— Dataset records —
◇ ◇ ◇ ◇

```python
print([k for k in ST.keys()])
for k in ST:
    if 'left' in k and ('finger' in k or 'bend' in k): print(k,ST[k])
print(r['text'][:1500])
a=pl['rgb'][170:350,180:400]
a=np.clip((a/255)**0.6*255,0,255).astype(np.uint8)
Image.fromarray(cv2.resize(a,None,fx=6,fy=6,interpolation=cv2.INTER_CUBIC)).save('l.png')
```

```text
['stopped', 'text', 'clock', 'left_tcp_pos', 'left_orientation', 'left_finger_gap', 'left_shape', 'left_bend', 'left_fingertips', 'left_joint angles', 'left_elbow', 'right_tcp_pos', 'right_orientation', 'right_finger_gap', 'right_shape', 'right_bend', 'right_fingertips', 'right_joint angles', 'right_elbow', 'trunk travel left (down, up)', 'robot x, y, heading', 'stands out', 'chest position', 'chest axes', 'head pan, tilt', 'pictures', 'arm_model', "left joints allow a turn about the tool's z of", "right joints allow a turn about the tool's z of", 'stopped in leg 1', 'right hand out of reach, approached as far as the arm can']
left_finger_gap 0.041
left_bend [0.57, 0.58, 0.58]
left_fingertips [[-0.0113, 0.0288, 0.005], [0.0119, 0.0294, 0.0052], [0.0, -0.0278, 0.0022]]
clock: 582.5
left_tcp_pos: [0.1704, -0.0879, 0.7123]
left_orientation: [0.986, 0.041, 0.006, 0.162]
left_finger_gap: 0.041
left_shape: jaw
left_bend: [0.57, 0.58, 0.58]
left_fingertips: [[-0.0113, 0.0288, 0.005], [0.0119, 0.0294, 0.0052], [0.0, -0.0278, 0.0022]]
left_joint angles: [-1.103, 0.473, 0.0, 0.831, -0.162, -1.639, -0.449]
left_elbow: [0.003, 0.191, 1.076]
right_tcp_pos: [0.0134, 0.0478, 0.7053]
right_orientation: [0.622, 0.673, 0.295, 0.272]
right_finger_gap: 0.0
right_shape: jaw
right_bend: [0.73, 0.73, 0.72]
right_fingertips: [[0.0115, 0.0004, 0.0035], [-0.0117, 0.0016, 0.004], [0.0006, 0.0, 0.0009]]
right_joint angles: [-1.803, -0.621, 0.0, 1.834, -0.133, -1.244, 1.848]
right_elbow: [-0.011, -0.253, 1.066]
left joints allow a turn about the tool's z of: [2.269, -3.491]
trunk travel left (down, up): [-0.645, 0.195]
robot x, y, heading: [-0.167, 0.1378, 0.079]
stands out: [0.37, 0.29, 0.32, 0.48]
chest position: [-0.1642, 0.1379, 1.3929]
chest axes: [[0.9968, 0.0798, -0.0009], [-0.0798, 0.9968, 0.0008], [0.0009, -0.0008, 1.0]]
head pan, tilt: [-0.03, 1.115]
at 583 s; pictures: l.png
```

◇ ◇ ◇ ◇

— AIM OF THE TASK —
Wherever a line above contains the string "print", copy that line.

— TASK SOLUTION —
print([k for k in ST.keys()])
    if 'left' in k and ('finger' in k or 'bend' in k): print(k,ST[k])
print(r['text'][:1500])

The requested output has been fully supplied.